James Thurber

The Pseudonym

Acton Bell. Lemony Snicket. A Lady. Wondrous pseudonyms, all.

I wanted my own. I wanted it to be so quirky and weird that it could not possibly be anyone’s real name (Dan Handler, you are my hero!). Happily, I found inspiration in James Thurber’s book, The Thirteen Clocks. Mr. Thurber includes several very clever limericks in his tale of tears and laughter. This one is my favorite:

“A dehoy who was terribly hobble,

Cast only stones that were cobble

And bats that were ding,

From a shot that was sling,

But he never hit inks that were bobble.”     —James Thurber, The Thirteen Clocks

This, to my mind, simply has to be a strong contender for The World’s Most Witty Limerick. Imagine, Mr. Thurber could find two sets of words (the -obble words and the -ing words) and cut them in half and successfully rhyme the first halves of those words in a clever poem. This is a feat of imagination and skill that affirms my faith in human invention.

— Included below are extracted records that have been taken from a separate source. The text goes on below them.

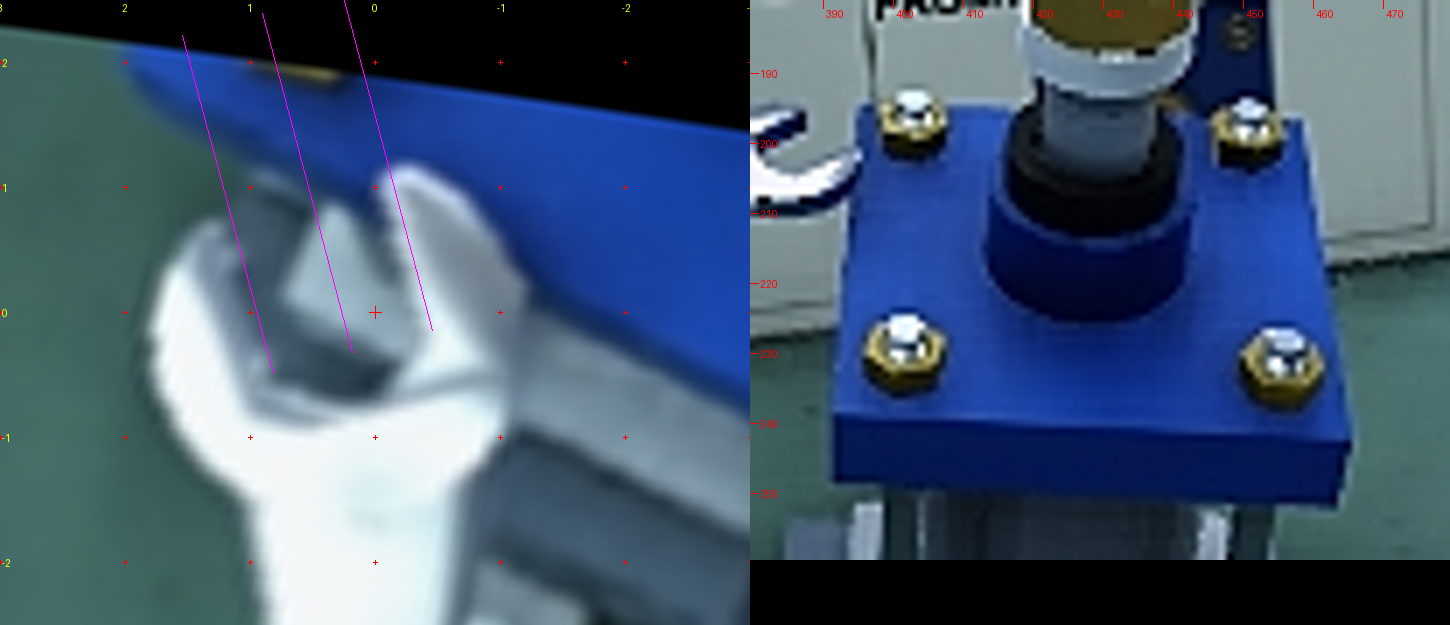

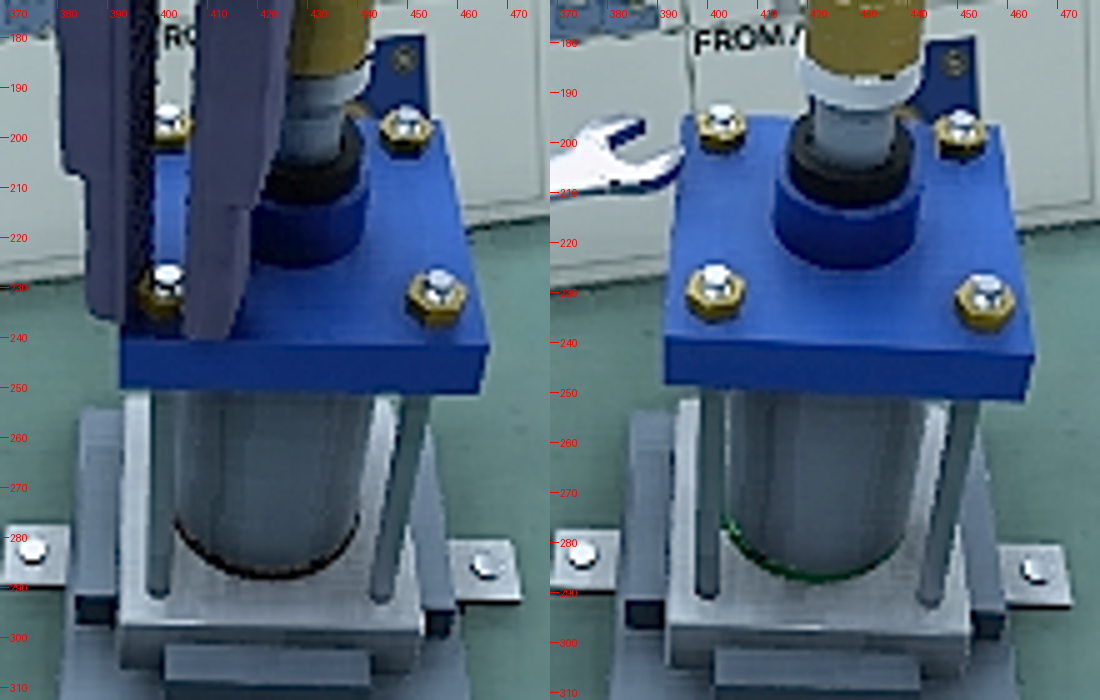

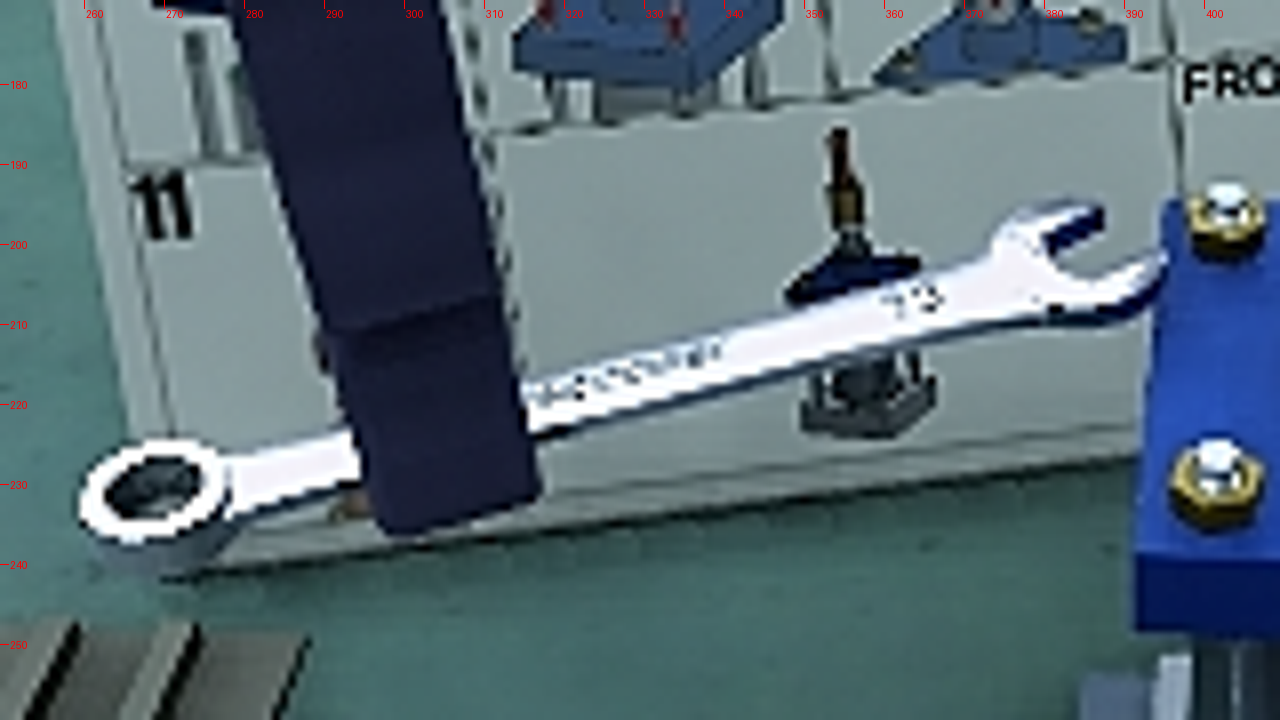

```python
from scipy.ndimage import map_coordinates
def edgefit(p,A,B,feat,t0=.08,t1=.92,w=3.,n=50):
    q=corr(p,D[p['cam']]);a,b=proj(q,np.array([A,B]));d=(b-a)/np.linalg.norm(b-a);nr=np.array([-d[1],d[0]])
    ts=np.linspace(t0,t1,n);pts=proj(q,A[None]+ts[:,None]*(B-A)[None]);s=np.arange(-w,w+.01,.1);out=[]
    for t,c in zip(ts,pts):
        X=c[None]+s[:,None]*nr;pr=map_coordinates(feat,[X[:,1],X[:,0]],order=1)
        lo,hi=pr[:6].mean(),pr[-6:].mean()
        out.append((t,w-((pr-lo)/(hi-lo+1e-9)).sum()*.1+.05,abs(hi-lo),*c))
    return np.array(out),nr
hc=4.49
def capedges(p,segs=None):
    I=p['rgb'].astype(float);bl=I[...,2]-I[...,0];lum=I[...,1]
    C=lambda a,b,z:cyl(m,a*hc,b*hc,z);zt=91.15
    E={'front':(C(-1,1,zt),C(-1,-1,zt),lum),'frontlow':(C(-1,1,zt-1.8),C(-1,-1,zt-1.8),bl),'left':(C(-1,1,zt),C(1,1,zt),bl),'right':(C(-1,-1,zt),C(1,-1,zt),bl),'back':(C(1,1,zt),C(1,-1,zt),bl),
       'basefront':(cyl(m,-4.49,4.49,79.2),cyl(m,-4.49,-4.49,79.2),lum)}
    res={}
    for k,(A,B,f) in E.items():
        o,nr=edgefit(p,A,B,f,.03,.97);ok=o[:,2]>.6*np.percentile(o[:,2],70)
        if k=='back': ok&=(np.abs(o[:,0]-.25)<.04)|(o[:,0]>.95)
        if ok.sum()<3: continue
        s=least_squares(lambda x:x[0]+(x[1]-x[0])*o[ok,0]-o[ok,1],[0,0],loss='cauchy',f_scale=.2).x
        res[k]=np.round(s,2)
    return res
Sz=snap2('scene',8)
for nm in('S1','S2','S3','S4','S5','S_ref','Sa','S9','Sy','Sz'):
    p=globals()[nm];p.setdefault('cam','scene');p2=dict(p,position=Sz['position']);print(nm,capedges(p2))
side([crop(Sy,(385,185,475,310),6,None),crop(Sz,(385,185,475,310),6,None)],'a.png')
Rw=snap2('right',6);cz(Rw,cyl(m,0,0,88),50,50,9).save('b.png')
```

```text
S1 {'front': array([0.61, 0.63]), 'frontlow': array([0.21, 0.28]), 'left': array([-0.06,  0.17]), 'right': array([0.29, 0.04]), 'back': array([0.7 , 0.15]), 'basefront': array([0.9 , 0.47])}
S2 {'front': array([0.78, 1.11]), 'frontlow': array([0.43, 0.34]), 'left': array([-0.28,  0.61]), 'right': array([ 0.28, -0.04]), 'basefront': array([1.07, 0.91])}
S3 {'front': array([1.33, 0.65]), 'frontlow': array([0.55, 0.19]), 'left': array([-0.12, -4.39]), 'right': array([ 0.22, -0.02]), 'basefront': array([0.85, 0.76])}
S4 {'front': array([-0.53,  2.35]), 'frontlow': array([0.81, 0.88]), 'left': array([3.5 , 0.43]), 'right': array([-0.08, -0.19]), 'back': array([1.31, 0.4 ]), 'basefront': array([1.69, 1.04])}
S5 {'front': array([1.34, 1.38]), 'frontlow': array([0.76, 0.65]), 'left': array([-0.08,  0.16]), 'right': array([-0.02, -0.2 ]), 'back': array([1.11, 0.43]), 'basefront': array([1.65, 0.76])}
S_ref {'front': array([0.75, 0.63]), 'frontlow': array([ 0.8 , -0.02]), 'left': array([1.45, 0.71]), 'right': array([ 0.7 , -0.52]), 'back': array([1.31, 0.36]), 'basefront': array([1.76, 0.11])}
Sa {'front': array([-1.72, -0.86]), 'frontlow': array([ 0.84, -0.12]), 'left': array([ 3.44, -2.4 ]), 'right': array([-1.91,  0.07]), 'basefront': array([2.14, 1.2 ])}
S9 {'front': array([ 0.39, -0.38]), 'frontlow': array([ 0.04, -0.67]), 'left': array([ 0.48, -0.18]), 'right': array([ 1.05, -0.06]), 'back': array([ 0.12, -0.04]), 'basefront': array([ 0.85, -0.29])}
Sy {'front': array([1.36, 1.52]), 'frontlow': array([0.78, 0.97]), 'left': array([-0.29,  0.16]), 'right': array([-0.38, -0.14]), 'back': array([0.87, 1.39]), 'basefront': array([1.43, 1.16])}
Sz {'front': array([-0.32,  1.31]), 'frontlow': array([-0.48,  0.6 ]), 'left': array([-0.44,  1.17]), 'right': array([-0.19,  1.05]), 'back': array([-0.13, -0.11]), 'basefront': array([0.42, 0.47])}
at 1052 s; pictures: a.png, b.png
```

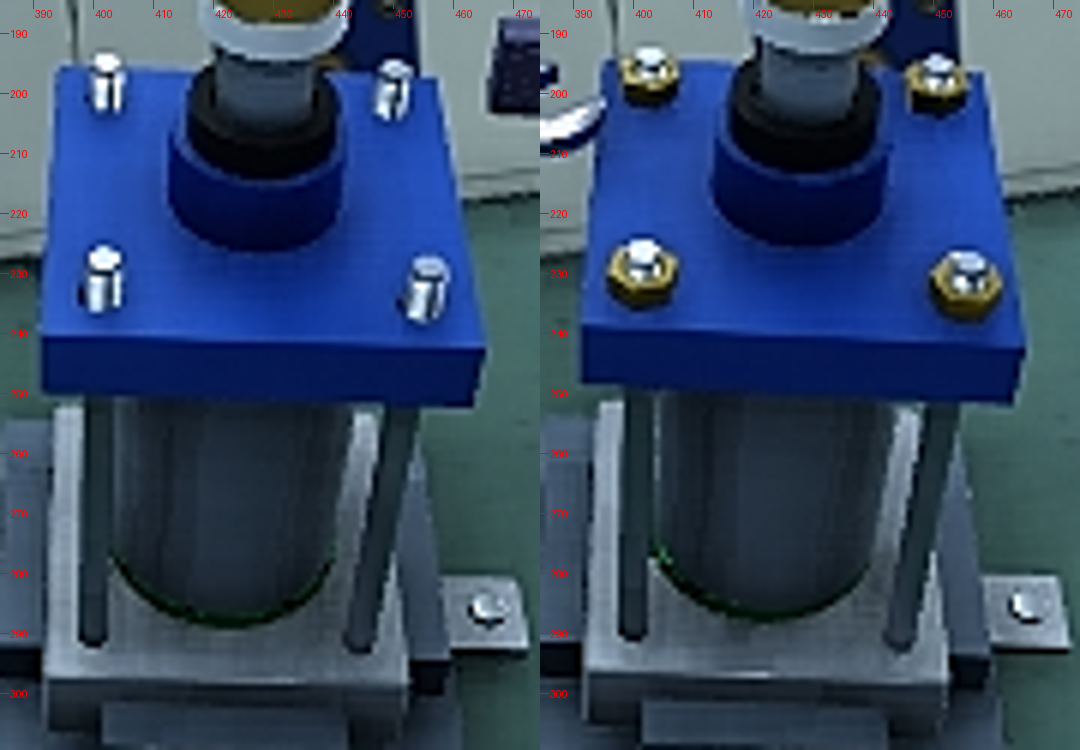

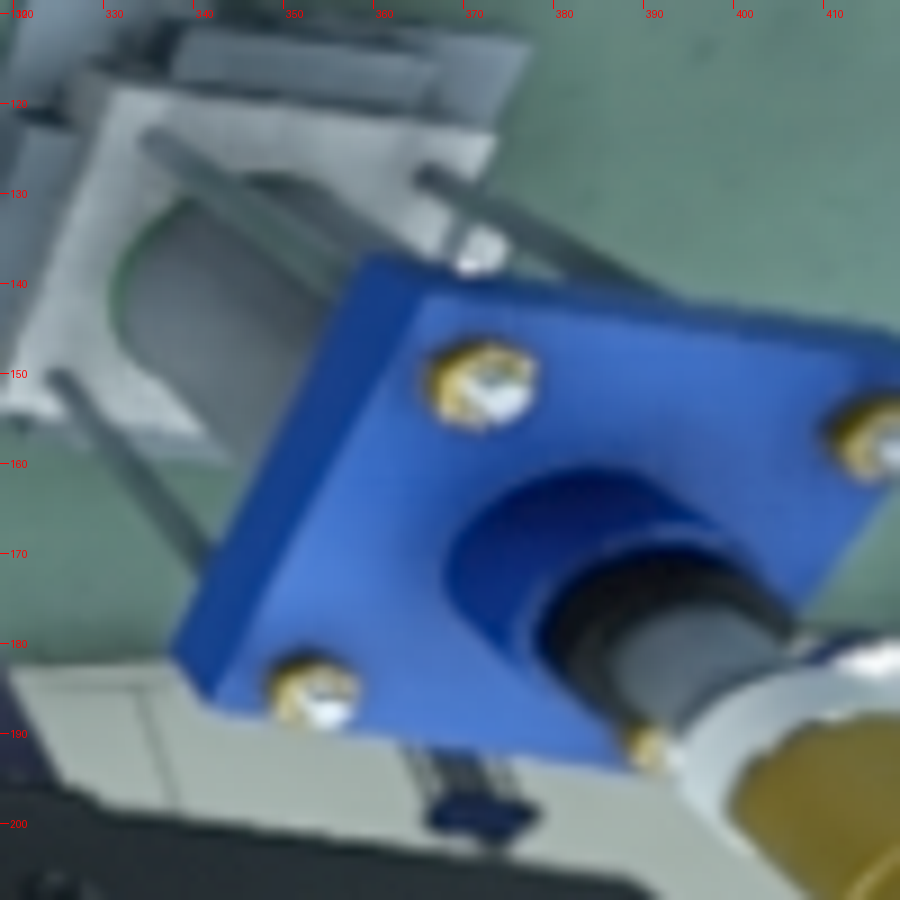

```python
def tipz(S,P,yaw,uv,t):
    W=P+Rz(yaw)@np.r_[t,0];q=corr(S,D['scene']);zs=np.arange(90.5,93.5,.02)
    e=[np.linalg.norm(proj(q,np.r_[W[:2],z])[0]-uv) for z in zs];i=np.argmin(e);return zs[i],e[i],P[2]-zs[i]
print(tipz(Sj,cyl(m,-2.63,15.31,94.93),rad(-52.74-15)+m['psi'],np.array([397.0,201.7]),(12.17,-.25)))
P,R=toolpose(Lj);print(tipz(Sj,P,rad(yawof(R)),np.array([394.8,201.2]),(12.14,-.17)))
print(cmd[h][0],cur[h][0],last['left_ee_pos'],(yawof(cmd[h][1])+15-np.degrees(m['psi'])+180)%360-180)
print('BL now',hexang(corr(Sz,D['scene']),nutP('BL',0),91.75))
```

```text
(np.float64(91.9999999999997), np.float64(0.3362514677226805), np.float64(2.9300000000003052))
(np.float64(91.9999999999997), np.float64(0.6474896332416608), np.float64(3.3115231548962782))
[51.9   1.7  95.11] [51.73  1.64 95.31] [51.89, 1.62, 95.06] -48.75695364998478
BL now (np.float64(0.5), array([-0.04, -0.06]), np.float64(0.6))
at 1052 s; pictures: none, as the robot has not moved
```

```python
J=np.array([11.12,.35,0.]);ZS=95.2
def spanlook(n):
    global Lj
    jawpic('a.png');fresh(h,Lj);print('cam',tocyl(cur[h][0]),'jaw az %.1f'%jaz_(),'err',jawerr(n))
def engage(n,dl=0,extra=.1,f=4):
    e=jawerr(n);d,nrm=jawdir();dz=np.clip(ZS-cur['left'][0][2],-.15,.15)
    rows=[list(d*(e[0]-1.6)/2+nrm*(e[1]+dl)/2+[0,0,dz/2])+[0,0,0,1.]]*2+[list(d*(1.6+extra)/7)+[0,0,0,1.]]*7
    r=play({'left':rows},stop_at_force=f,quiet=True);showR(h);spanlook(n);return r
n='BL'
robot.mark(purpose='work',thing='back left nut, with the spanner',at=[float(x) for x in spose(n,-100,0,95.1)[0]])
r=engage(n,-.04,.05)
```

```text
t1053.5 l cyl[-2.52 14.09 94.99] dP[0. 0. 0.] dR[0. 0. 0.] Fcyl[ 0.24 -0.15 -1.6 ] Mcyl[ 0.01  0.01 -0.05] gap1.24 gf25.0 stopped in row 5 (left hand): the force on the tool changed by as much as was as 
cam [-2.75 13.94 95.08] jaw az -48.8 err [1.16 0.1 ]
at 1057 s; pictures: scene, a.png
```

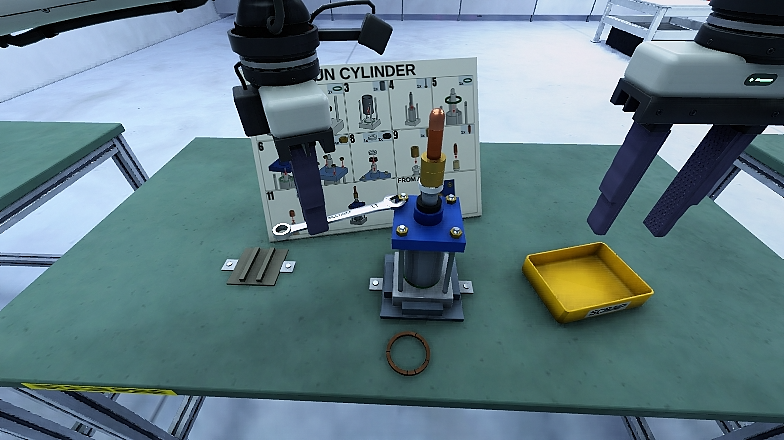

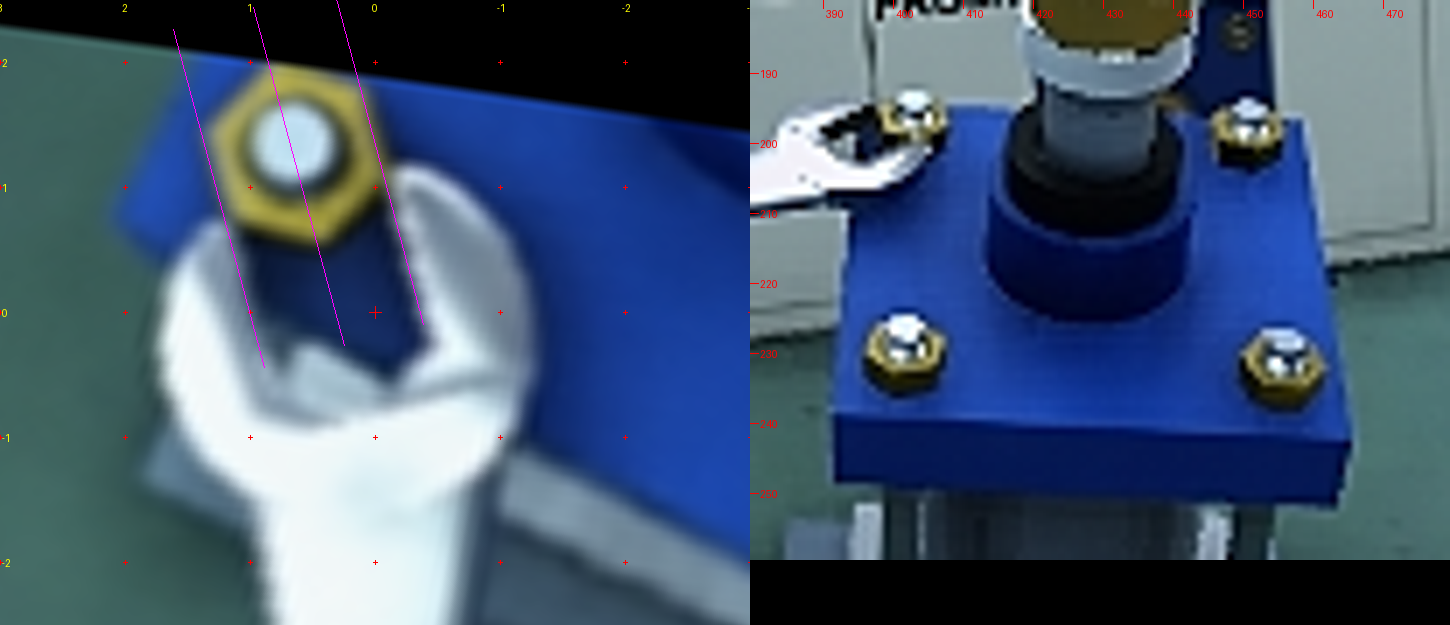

(Side road: I have never held the limericks of Mr. Edward Lear in very high esteem. Far too often, he merely repeats the first line in the last line of his limericks. Lazy. Dull. Lacking in imagination. I just feel so empty inside when I have to read the same line twice in a short poem like a limerick.)

Not only is Mr. Thurber’s little poem a lot of fun to read, it has inspired me to what I hope and pray is an entirely original pseudonym: Hobbie DeHoy.

This is possibly Too Precious For Words. However, I cannot resist taking a pseudonym that is inspired by the poetic invention of James Thurber. And anyway, this is my blog and I’m allowed to slip into being a little too precious sometimes, as long as it’s not accompanied by an iPhone selfie. That last, I can safely promise my readers.